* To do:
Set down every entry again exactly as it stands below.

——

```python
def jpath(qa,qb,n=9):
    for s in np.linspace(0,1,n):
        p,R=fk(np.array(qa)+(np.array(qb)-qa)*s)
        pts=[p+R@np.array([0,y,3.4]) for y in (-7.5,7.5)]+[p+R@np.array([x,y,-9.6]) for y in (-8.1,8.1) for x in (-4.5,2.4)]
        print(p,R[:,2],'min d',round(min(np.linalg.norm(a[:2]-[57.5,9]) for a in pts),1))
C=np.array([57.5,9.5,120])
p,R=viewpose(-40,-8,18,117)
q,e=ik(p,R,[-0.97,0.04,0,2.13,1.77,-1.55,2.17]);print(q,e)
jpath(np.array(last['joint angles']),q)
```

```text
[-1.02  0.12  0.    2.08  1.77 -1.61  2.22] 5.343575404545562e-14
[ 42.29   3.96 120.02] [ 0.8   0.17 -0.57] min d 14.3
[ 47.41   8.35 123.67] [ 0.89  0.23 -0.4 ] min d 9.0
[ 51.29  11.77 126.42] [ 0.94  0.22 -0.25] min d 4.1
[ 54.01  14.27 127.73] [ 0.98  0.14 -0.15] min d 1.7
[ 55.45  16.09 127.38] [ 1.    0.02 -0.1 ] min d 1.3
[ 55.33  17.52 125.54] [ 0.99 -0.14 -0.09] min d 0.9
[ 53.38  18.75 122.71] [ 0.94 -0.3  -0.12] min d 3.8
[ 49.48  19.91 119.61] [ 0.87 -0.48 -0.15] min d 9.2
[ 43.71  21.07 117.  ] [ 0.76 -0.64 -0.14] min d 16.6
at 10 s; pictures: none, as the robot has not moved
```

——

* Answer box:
```python
def jpath(qa,qb,n=9):
    for s in np.linspace(0,1,n):
        p,R=fk(np.array(qa)+(np.array(qb)-qa)*s)
        pts=[p+R@np.array([0,y,3.4]) for y in (-7.5,7.5)]+[p+R@np.array([x,y,-9.6]) for y in (-8.1,8.1) for x in (-4.5,2.4)]
        print(p,R[:,2],'min d',round(min(np.linalg.norm(a[:2]-[57.5,9]) for a in pts),1))
C=np.array([57.5,9.5,120])
p,R=viewpose(-40,-8,18,117)
q,e=ik(p,R,[-0.97,0.04,0,2.13,1.77,-1.55,2.17]);print(q,e)
jpath(np.array(last['joint angles']),q)
```

```text
[-1.02  0.12  0.    2.08  1.77 -1.61  2.22] 5.343575404545562e-14
[ 42.29   3.96 120.02] [ 0.8   0.17 -0.57] min d 14.3
[ 47.41   8.35 123.67] [ 0.89  0.23 -0.4 ] min d 9.0
[ 51.29  11.77 126.42] [ 0.94  0.22 -0.25] min d 4.1
[ 54.01  14.27 127.73] [ 0.98  0.14 -0.15] min d 1.7
[ 55.45  16.09 127.38] [ 1.    0.02 -0.1 ] min d 1.3
[ 55.33  17.52 125.54] [ 0.99 -0.14 -0.09] min d 0.9
[ 53.38  18.75 122.71] [ 0.94 -0.3  -0.12] min d 3.8
[ 49.48  19.91 119.61] [ 0.87 -0.48 -0.15] min d 9.2
[ 43.71  21.07 117.  ] [ 0.76 -0.64 -0.14] min d 16.6
at 10 s; pictures: none, as the robot has not moved
```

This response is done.